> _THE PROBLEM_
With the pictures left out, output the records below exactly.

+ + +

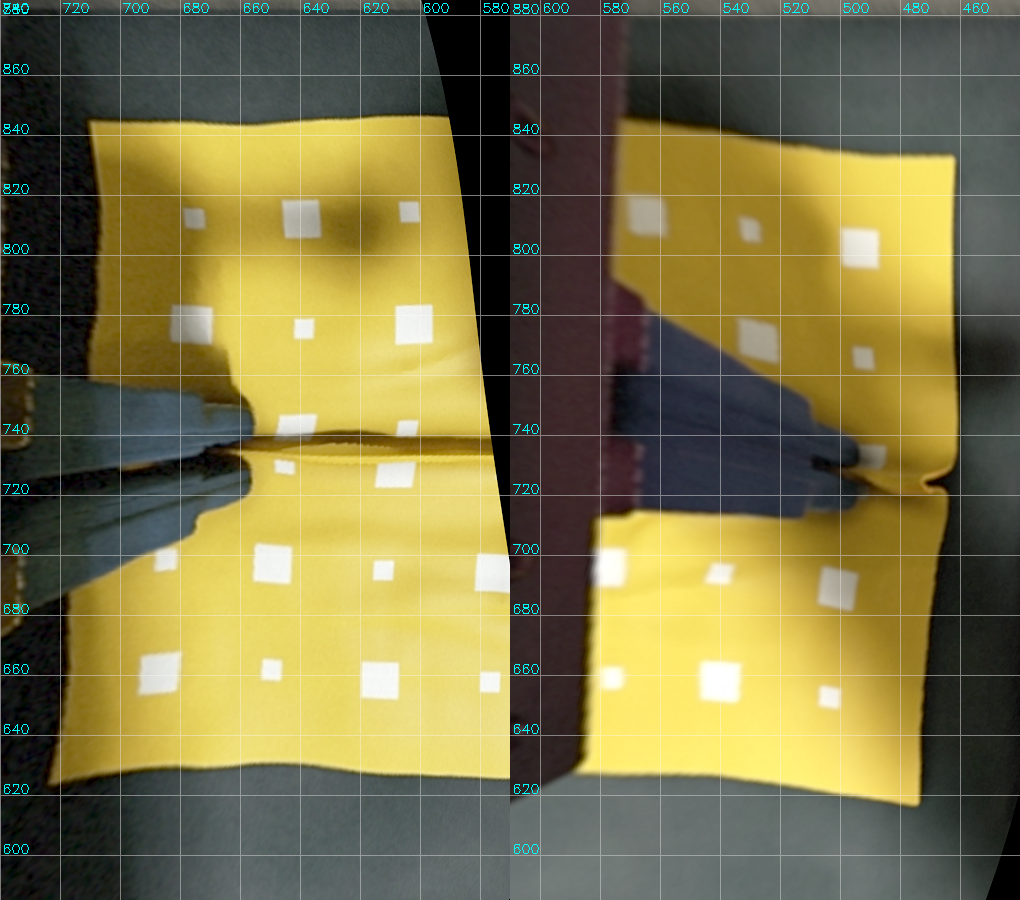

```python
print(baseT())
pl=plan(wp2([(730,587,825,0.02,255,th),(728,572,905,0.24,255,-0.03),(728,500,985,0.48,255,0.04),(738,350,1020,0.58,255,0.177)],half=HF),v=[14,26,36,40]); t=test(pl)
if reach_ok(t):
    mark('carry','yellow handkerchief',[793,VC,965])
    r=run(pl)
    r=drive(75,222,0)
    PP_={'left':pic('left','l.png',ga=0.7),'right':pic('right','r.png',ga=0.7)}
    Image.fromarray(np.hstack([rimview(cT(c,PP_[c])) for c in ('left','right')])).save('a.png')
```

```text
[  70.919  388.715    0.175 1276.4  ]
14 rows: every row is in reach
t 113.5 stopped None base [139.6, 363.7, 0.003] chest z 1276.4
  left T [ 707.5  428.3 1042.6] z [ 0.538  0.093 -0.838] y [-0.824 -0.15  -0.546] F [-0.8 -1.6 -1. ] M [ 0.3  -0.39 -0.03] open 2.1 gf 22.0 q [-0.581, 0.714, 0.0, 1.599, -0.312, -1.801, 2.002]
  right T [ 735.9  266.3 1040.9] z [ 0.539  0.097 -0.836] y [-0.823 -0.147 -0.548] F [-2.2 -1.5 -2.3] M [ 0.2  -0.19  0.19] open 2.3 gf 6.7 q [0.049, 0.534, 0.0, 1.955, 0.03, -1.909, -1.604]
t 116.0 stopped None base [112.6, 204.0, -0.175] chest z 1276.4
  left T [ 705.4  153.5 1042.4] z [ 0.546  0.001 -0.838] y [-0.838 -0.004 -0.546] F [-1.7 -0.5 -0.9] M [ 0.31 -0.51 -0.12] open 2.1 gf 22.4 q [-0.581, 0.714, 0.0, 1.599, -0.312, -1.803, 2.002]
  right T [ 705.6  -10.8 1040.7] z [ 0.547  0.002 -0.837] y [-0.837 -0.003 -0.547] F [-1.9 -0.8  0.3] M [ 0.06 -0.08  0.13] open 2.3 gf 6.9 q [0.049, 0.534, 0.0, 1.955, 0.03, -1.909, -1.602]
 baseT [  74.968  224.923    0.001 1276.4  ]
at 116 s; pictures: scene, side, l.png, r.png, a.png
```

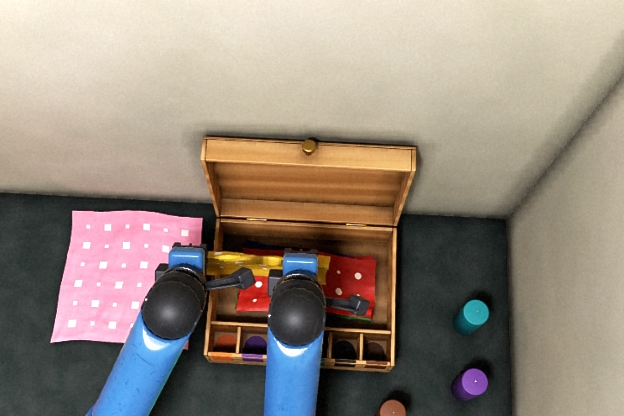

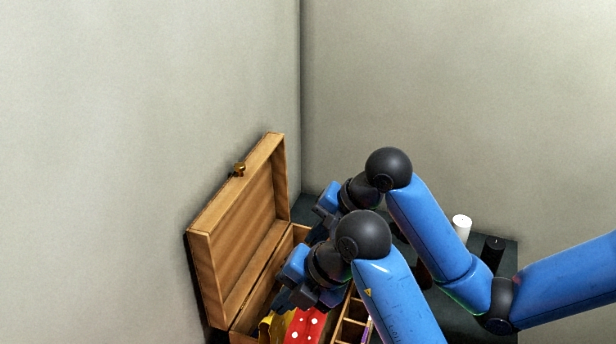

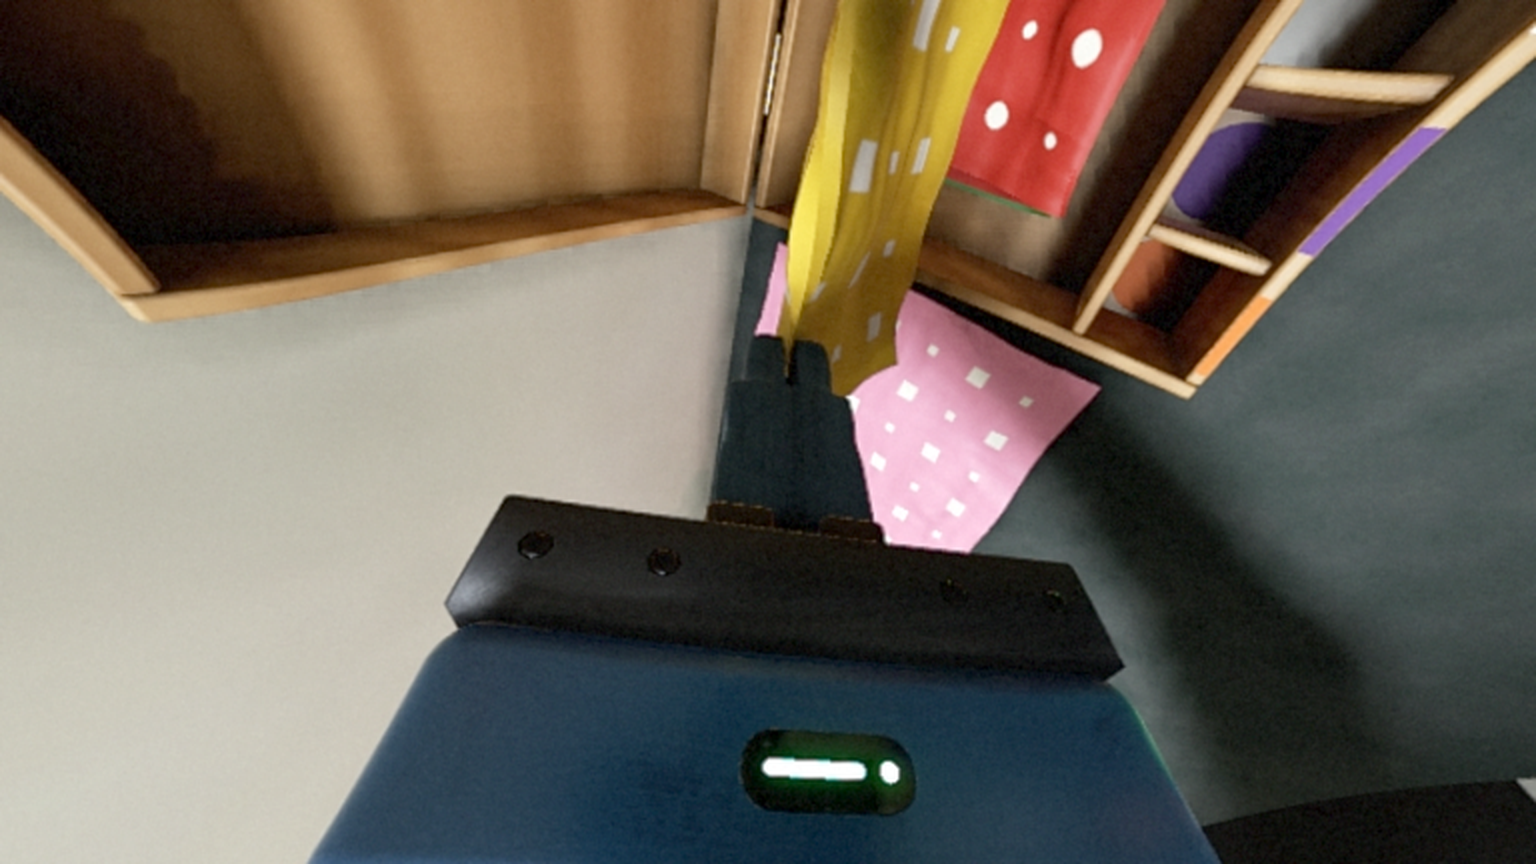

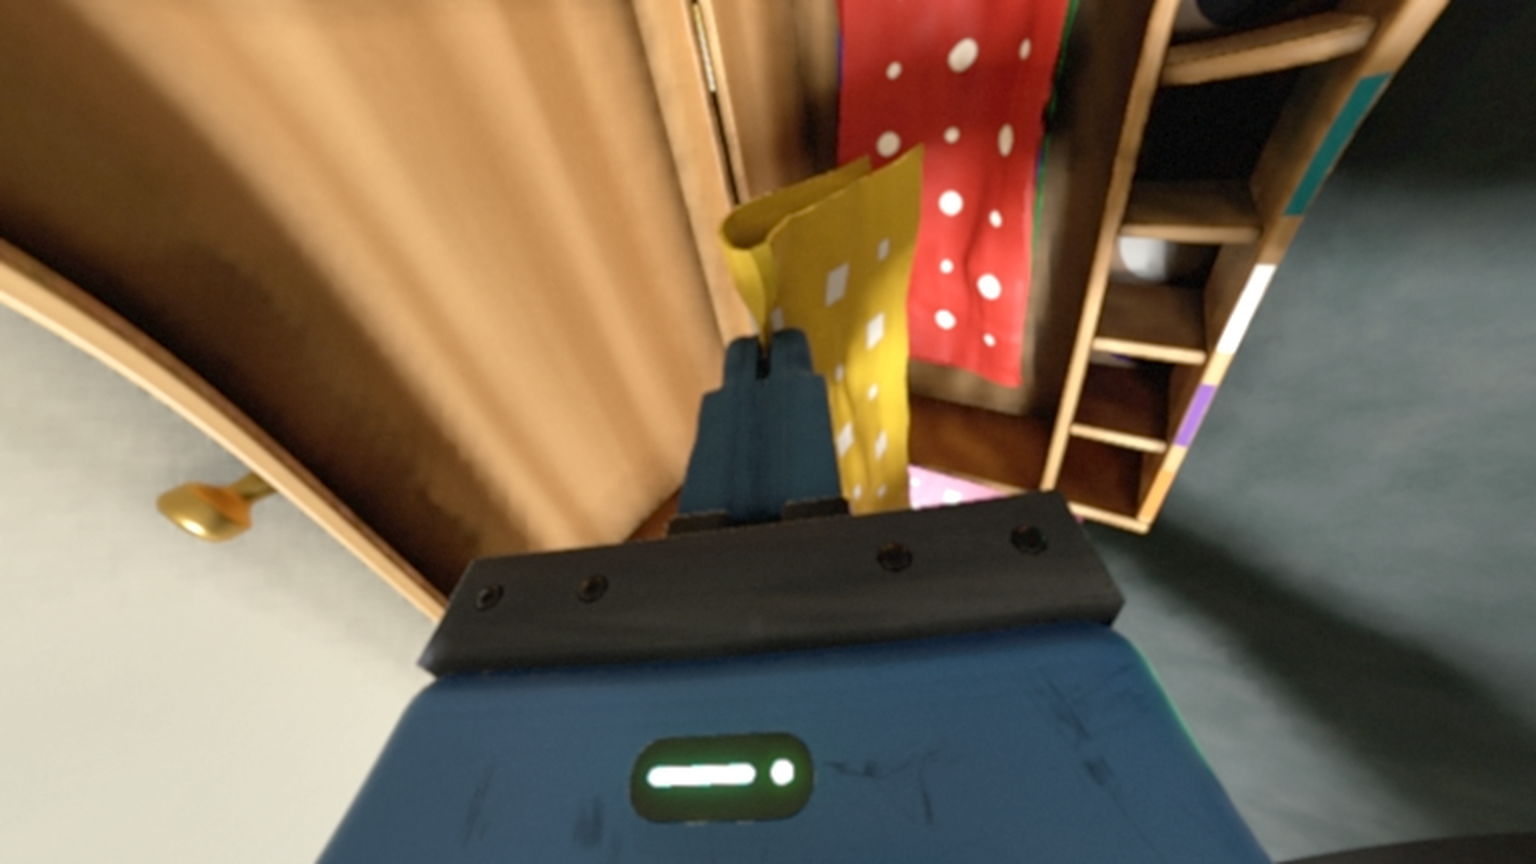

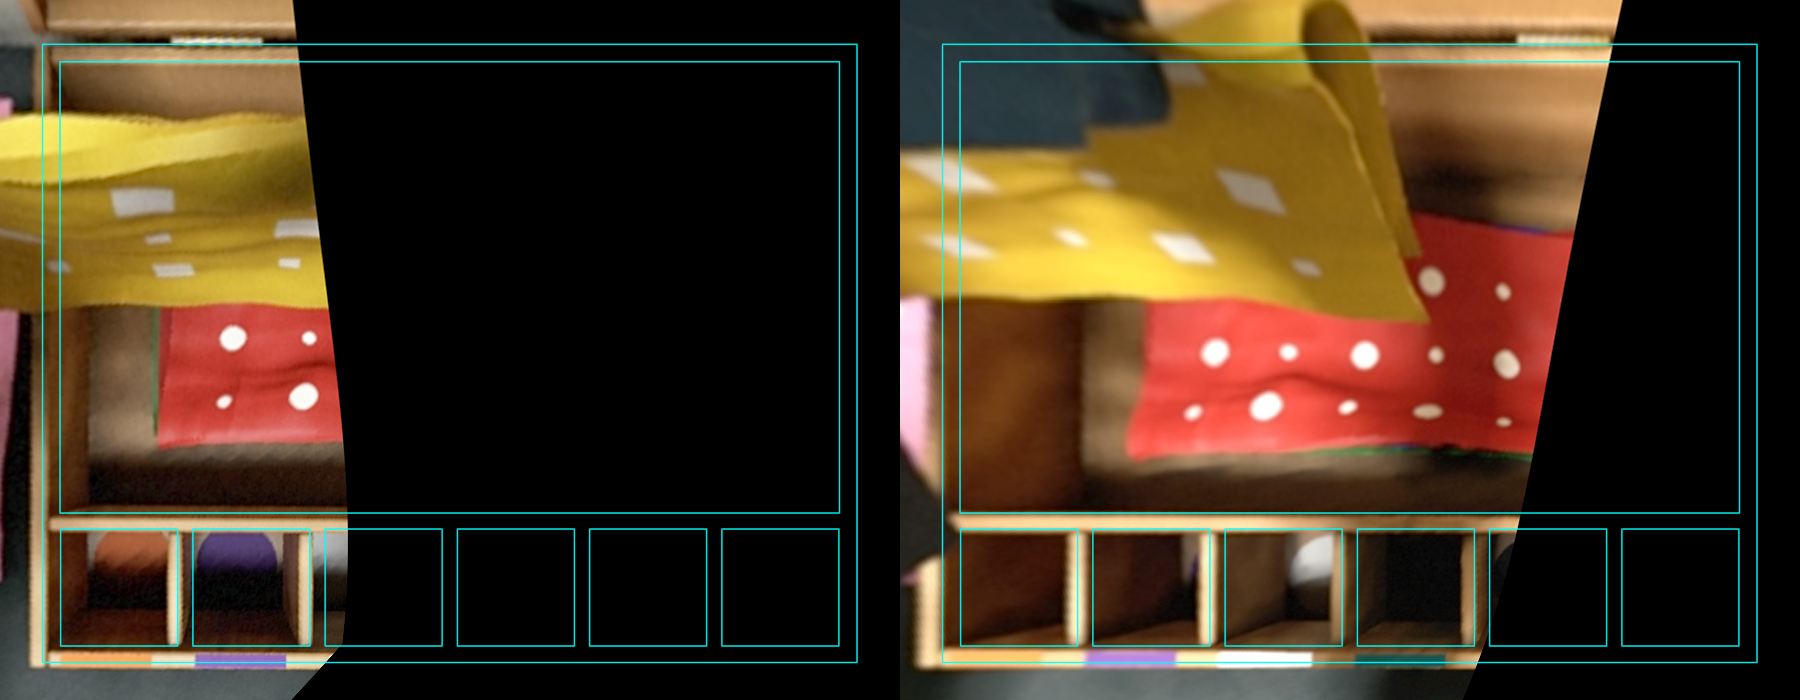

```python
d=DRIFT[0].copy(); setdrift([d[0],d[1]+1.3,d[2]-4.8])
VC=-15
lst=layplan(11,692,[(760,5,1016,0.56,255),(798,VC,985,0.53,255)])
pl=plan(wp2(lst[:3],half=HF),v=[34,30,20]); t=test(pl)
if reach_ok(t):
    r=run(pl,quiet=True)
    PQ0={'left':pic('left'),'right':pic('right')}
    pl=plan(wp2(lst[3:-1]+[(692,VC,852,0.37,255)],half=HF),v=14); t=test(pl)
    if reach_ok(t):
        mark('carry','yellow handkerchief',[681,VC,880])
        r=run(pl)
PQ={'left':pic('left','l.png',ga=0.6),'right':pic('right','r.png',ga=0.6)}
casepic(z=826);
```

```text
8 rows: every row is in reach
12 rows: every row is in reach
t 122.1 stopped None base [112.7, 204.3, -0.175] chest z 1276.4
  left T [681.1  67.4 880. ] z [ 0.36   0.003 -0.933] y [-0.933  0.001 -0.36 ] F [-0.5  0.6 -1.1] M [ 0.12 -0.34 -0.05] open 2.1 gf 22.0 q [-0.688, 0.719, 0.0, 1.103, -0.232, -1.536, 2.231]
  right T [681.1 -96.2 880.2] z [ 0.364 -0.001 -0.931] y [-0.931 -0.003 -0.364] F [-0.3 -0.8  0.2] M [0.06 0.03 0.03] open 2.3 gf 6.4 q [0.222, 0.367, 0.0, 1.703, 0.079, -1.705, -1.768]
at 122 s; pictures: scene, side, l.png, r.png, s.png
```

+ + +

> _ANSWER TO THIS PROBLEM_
```python
print(baseT())
pl=plan(wp2([(730,587,825,0.02,255,th),(728,572,905,0.24,255,-0.03),(728,500,985,0.48,255,0.04),(738,350,1020,0.58,255,0.177)],half=HF),v=[14,26,36,40]); t=test(pl)
if reach_ok(t):
    mark('carry','yellow handkerchief',[793,VC,965])
    r=run(pl)
    r=drive(75,222,0)
    PP_={'left':pic('left','l.png',ga=0.7),'right':pic('right','r.png',ga=0.7)}
    Image.fromarray(np.hstack([rimview(cT(c,PP_[c])) for c in ('left','right')])).save('a.png')
```

```text
[  70.919  388.715    0.175 1276.4  ]
14 rows: every row is in reach
t 113.5 stopped None base [139.6, 363.7, 0.003] chest z 1276.4
  left T [ 707.5  428.3 1042.6] z [ 0.538  0.093 -0.838] y [-0.824 -0.15  -0.546] F [-0.8 -1.6 -1. ] M [ 0.3  -0.39 -0.03] open 2.1 gf 22.0 q [-0.581, 0.714, 0.0, 1.599, -0.312, -1.801, 2.002]
  right T [ 735.9  266.3 1040.9] z [ 0.539  0.097 -0.836] y [-0.823 -0.147 -0.548] F [-2.2 -1.5 -2.3] M [ 0.2  -0.19  0.19] open 2.3 gf 6.7 q [0.049, 0.534, 0.0, 1.955, 0.03, -1.909, -1.604]
t 116.0 stopped None base [112.6, 204.0, -0.175] chest z 1276.4
  left T [ 705.4  153.5 1042.4] z [ 0.546  0.001 -0.838] y [-0.838 -0.004 -0.546] F [-1.7 -0.5 -0.9] M [ 0.31 -0.51 -0.12] open 2.1 gf 22.4 q [-0.581, 0.714, 0.0, 1.599, -0.312, -1.803, 2.002]
  right T [ 705.6  -10.8 1040.7] z [ 0.547  0.002 -0.837] y [-0.837 -0.003 -0.547] F [-1.9 -0.8  0.3] M [ 0.06 -0.08  0.13] open 2.3 gf 6.9 q [0.049, 0.534, 0.0, 1.955, 0.03, -1.909, -1.602]
 baseT [  74.968  224.923    0.001 1276.4  ]
at 116 s; pictures: scene, side, l.png, r.png, a.png
```






```python
d=DRIFT[0].copy(); setdrift([d[0],d[1]+1.3,d[2]-4.8])
VC=-15
lst=layplan(11,692,[(760,5,1016,0.56,255),(798,VC,985,0.53,255)])
pl=plan(wp2(lst[:3],half=HF),v=[34,30,20]); t=test(pl)
if reach_ok(t):
    r=run(pl,quiet=True)
    PQ0={'left':pic('left'),'right':pic('right')}
    pl=plan(wp2(lst[3:-1]+[(692,VC,852,0.37,255)],half=HF),v=14); t=test(pl)
    if reach_ok(t):
        mark('carry','yellow handkerchief',[681,VC,880])
        r=run(pl)
PQ={'left':pic('left','l.png',ga=0.6),'right':pic('right','r.png',ga=0.6)}
casepic(z=826);
```

```text
8 rows: every row is in reach
12 rows: every row is in reach
t 122.1 stopped None base [112.7, 204.3, -0.175] chest z 1276.4
  left T [681.1  67.4 880. ] z [ 0.36   0.003 -0.933] y [-0.933  0.001 -0.36 ] F [-0.5  0.6 -1.1] M [ 0.12 -0.34 -0.05] open 2.1 gf 22.0 q [-0.688, 0.719, 0.0, 1.103, -0.232, -1.536, 2.231]
  right T [681.1 -96.2 880.2] z [ 0.364 -0.001 -0.931] y [-0.931 -0.003 -0.364] F [-0.3 -0.8  0.2] M [0.06 0.03 0.03] open 2.3 gf 6.4 q [0.222, 0.367, 0.0, 1.703, 0.079, -1.705, -1.768]
at 122 s; pictures: scene, side, l.png, r.png, s.png
```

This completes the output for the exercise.